AS fills the credential management layer for teams and production deployments. Multi-tenant vault, zero-knowledge encryption, group-based access, session lifecycle, per-call audit trail. The threat model is different: you’re not worried about your own machine’s process isolation. You’re worried about who has access to which keys across a team, what your agents called in the last 30 days, and whether you can cut off a compromised session in 30 seconds.

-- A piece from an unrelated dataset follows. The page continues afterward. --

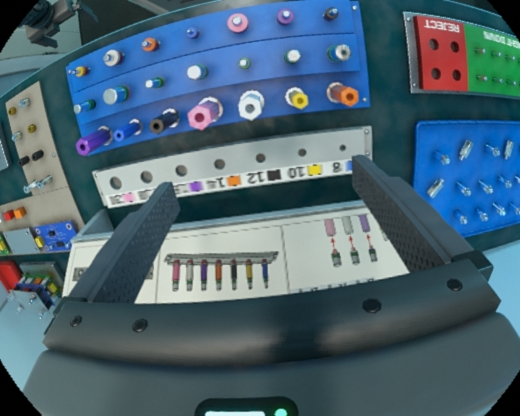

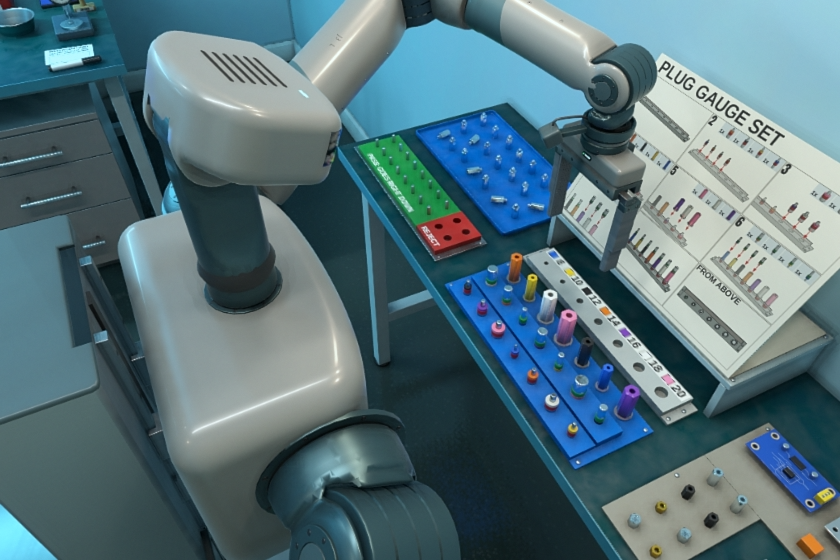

The patterns complement each other. An agent can run inside a nono sandbox for local filesystem and network isolation, and use AS for credential injection backed by a real vault. They’re solving adjacent problems.

Getting Started

Three commands:

# Install the CLI
brew install api-stronghold/tap/api-stronghold-cli

# Log in and add a key
api-stronghold-cli login
api-stronghold-cli keys add openai --value sk-proj-...

# Start the proxy
api-stronghold-cli proxy start

The proxy prints env var suggestions on startup. Set them in your agent’s environment, point your agent at the proxy, and run it. The agent sees a phantom token. The real key stays in the vault.

Sessions auto-expire. Revocation is immediate. Every call is signed and logged.

If you’re deploying agents in production and still passing raw API keys as environment variables, the phantom token pattern is the fix. The local proxy version works for personal dev. When you need audit trails, multi-user access control, and session revocation at the team level, you need something backing that proxy.